De rechtbank overweegt dat zij uit de rapportages en uit de houding en presentatie van verdachte tijdens de zitting niet de indruk heeft gekregen dat er bij verdachte al sprake is van criminele verharding. Verdachte heeft ook een bijna blanco strafblad. Bij de rechtbank is het beeld ontstaan dat verdachte op een kruispunt in zijn leven staat waarbij hij de keuze heeft om al dan niet verder de criminaliteit in te gaan. De rechtbank acht het daarom des te meer van belang dat verdachte intensief aangestuurd en begeleid zal worden om de nodige stappen te zetten. De rechtbank verwacht dat het programma in een JJI daarvoor bij uitstek geschikt zal zijn. Verdachte heeft tijdens zijn voorarrest laten zien dat hij iets van zijn leven wil maken door het volgen van cursussen en het behalen van certificaten. Ter terechtzitting heeft verdachte verklaard dat hij weer naar school wil gaan om een Havodiploma te behalen.
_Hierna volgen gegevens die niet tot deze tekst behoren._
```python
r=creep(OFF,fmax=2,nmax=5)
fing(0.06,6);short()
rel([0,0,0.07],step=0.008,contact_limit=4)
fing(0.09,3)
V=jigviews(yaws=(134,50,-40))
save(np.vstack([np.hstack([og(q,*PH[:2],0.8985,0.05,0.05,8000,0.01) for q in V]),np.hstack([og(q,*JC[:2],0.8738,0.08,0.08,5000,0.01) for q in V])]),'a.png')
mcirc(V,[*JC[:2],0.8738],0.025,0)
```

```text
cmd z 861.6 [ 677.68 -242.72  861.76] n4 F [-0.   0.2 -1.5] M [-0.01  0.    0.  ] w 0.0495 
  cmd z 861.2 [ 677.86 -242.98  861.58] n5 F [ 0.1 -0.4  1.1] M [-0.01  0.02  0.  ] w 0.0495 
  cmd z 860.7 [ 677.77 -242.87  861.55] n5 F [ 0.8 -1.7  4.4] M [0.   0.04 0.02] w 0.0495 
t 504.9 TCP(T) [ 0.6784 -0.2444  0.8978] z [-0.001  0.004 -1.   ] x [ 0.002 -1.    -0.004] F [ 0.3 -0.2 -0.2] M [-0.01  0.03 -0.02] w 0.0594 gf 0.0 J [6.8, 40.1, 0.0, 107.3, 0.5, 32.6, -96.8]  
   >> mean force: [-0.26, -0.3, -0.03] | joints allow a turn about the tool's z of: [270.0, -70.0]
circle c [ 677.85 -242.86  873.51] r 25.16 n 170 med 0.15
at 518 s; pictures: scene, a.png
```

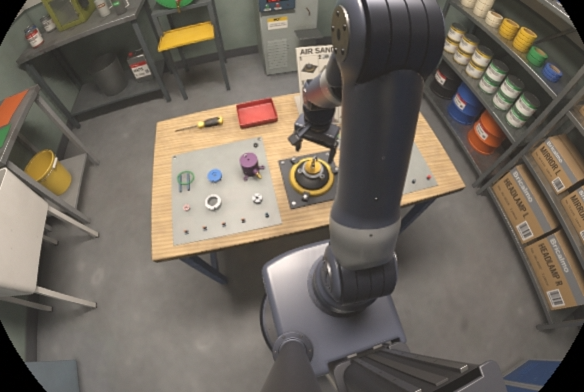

Dat verdachte de steun heeft van zijn ouders, weegt voor de rechtbank ook mee.
De rechtbank heeft dus – anders dan de deskundigen en de reclassering – de indruk gekregen dat pedagogische beïnvloeding van verdachte zeker tot de mogelijkheden behoort en dat hij daarbij gebaat zal zijn.
De rechtbank neemt verder in overweging dat beide deskundigen alsmede de reclassering in haar rapport van 15 augustus 2018 geen contra-indicaties voor toepassing van het adolescentenstrafrecht hebben geconstateerd en de reclassering in haar rapport van 31 januari 2019 een zwaardere afweging lijkt te maken dan de rechtbank. De reclassering neemt immers als uitgangspunt “volwassenenstrafrecht, tenzij”. De rechtbank ziet meer ruimte om het adolescentenstrafrecht toe te passen bij een verdachte die ten tijde van het delict 18 jaar was en – behoudens de oplegging van drie strafbeschikkingen voor verkeersovertredingen – niet eerder is veroordeeld voor het plegen van strafbare feiten. Tot slot overweegt de rechtbank dat de deskundigen en de reclassering tijdens het opmaken van hun rapportages te maken hadden met een zwijgende verdachte, terwijl er ten tijde van de inhoudelijke behandeling sprake was van een bekennende verklaring van verdachte en verdachte ter terechtzitting meer openheid van zaken heeft gegeven.
Alles afwegende, is de rechtbank van oordeel dat het toepassen van het adolescentenstrafrecht van belang is voor een zo gunstig mogelijke verdere ontwikkeling van verdachte als ook in het belang van de maatschappij, om verdachte er in de toekomst van te weerhouden zich opnieuw schuldig te maken aan het plegen van strafbare feiten. De rechtbank zal de adviezen van de deskundigen dan ook niet volgen en toepassing geven aan het adolescentenstrafrecht.
Dat neemt overigens niet weg dat het heel ernstig is wat de slachtoffers is aangedaan. De ernst van het feit is echter geen reden om niet het adolescentenstrafrecht toe te passen als dat om andere redenen wel de voorkeur verdient.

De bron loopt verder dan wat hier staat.